Get Smarter With Your Mortgage

Reduce the risk to the lender
Reducing the risk to the lender often comes from your own pockets. If you don't put a high enough down payment into consideration at purchase you will become a risk to the lender. When you become a risk to the lender, Private Mortgage Insurance (PMI) is a requirements to carry the loan. This is only true when your loan is not federally back. VA and FHA mortgages are backed by the federal government and require different offsets through the entirety of the loan. While they are not the same, directly they both approach the main concern of becoming a risk to the lender. If you are going to pay a fee for carrying private mortgage insurance, knowledge is key. There are other offsets that reduce the amount of private mortgage insurance (PMI) you will pay monthly. Pay less by knowing more about the risks.

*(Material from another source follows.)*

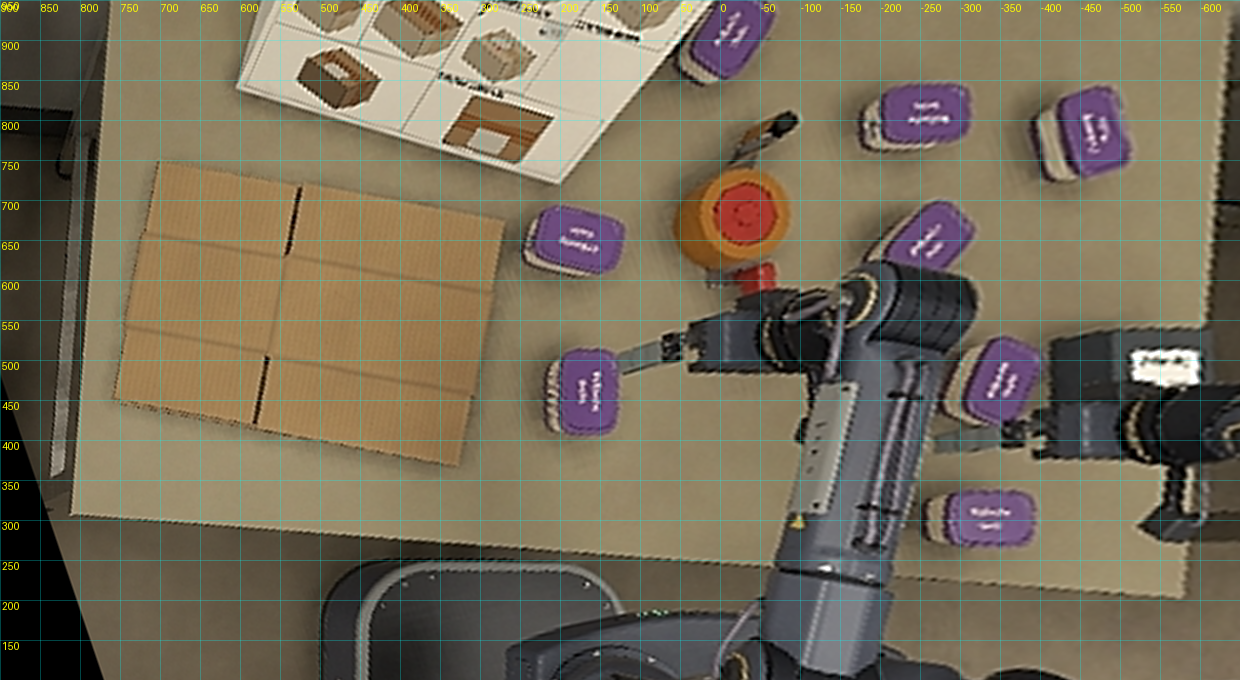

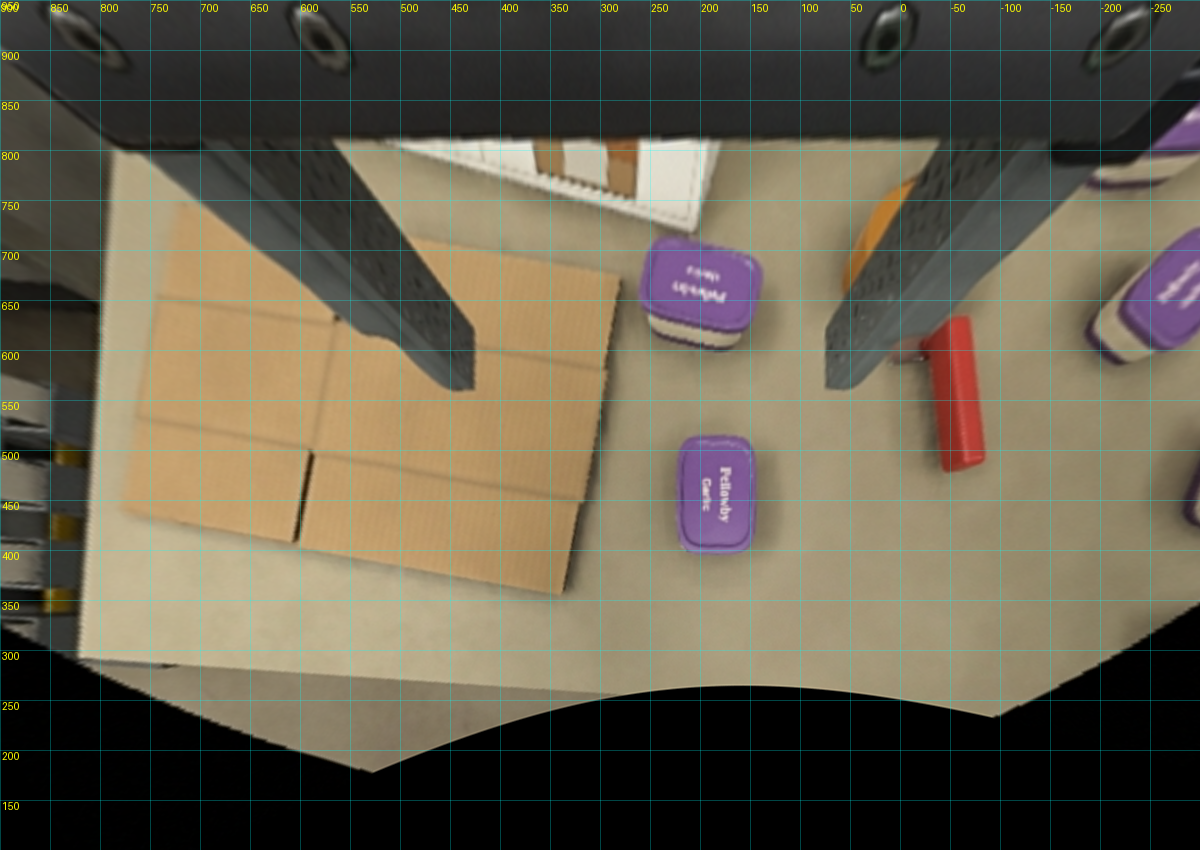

1. ARM's require higher PMI than Fixed rate
2. Investment properties require higher PMI than residence
3. Lower down payment requires higher PMI than larger down payment
4. Lower the credit score the higher the PMI
Often times we get our home and feel content for years and do not consider re-evaluating our home mortgage. Are homes selling for more today? If you think the value of your home has appreciated, than you may need no more money down and a simple refinance to get you to the 80/20, which will eliminate you PMI. Often, your rate can get considerable lower if the rates reflect a low rate with the home buying market. Even if you cannot get a lower rate, the cost of private mortgage insurance has been eliminated monthly, supporting a gain in finances.